Para Rousseau, a criança tem a sua própria história, é um ser concreto e real, livre para querer, sentir, pensar e proceder. Para Decroly, é uma individualidade — o que exige um trabalho diferenciado Todos aprendem com ritmo e estímulos diferentes Para Freinet, a criança possui os germes do próprio desenvolvimento e realização Quando motivada e orientada, cria, age, realiza, disciplina-se sozinha.

Todos os nossos autores concordam em que, cada uma a seu modo, ritmo e tempo, todas as crianças são capazes de conhecer, progredir e tornar-se autônomas. Não há possibilidade de alfabetização sem relação escrita-mundo, escrita-contexto. ”A leitura do mundo precede a leitura da palavra, daí que a posterior leitura desta não possa prescindir da continuidade da leitura daquele”, nos diz Paulo Freire. FREIRE, 1985,p 11.

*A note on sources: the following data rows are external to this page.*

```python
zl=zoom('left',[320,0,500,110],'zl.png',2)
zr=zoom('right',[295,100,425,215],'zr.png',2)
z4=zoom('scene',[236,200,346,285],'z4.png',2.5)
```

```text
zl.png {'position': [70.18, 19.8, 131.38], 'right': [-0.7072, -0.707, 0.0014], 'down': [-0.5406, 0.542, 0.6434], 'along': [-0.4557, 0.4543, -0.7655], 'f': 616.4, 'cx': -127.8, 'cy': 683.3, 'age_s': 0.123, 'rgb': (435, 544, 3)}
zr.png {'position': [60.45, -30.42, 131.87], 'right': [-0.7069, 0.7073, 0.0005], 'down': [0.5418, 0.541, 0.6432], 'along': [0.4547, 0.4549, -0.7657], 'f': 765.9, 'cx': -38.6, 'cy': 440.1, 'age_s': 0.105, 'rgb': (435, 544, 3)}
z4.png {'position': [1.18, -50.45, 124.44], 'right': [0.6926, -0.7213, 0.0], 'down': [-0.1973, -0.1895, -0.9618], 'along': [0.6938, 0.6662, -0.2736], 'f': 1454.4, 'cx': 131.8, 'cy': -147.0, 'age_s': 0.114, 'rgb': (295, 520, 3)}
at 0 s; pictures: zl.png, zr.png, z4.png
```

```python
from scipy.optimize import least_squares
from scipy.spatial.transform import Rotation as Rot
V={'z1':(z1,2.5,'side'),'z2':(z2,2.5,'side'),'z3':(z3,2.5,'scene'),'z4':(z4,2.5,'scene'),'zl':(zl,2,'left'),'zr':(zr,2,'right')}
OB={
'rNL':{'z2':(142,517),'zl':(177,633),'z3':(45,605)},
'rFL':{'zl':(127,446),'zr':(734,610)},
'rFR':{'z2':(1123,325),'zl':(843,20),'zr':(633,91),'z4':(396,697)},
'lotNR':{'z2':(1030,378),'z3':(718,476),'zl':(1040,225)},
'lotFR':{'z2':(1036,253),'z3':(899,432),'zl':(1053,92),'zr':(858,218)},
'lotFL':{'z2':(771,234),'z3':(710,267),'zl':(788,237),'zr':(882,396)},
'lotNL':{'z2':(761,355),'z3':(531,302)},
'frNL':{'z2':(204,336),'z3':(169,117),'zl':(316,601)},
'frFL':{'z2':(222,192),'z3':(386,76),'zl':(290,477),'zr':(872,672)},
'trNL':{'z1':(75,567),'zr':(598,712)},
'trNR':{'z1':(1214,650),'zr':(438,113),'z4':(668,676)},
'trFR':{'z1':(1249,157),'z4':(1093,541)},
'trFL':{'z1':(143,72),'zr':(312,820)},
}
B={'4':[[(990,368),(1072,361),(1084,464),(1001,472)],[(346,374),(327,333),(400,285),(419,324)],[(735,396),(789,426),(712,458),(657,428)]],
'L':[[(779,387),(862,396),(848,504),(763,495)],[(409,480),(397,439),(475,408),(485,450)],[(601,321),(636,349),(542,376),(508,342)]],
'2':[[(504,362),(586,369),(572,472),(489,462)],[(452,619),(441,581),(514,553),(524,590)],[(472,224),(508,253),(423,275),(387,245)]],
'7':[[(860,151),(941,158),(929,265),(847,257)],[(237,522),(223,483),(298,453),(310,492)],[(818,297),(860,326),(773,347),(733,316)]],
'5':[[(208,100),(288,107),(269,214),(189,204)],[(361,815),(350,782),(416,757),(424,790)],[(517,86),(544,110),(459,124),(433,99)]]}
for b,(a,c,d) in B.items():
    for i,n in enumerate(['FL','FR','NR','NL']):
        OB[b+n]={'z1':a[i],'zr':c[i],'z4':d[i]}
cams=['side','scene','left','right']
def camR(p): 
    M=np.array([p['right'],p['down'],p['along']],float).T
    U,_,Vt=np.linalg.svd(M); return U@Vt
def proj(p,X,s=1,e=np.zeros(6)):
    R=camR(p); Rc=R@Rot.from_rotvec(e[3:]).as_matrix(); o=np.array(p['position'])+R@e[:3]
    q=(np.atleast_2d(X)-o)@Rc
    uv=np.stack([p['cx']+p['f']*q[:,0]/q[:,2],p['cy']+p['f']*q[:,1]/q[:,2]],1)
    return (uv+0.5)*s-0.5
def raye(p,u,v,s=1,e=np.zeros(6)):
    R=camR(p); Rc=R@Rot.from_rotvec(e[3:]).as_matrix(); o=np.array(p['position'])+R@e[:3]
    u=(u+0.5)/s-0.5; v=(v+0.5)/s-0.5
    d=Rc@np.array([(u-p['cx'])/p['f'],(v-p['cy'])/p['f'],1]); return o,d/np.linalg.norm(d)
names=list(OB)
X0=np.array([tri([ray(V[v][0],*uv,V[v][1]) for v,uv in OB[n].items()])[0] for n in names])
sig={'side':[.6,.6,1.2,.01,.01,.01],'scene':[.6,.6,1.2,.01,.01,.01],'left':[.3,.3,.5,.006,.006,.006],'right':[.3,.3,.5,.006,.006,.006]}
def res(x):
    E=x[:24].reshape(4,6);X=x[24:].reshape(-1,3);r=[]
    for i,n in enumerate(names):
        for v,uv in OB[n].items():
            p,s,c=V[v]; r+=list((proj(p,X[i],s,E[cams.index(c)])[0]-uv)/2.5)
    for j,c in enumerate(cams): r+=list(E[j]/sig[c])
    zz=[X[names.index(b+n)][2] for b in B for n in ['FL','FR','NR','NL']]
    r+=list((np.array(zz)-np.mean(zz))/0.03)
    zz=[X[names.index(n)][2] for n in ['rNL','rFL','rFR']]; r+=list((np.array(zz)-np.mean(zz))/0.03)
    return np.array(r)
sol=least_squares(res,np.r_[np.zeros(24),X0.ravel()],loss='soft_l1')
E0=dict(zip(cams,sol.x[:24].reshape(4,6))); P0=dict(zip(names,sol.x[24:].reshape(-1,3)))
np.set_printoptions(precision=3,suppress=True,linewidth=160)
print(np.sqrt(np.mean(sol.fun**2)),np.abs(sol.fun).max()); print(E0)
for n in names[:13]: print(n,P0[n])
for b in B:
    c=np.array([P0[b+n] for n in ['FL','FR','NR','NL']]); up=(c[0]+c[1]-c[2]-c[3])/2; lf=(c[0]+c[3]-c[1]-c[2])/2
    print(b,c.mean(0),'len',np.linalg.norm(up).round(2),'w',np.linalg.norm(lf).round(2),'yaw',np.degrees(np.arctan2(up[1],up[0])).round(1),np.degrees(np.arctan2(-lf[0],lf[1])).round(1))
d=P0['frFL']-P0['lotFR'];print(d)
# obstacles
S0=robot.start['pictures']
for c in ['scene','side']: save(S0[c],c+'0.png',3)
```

Quando a criança é estimulada por materiais escritos, ela constrói conhecimentos sobre a escrita e a leitura e, em conseqüência, conhecimentos do mundo. O ambiente alfabetizador, ao fornecer elementos estimulantes, desafia o sujeito a pensar sobre a língua escrita como sistema de representação de significados contextuais. A alfabetização passa a ser um processo que se inicia muito antes da entrada na escola — processo que, evidentemente, apresenta diferenças, pois depende do ambiente social em que a criança vive, mais que do desejo ou intenção das pessoas que com ela convivem.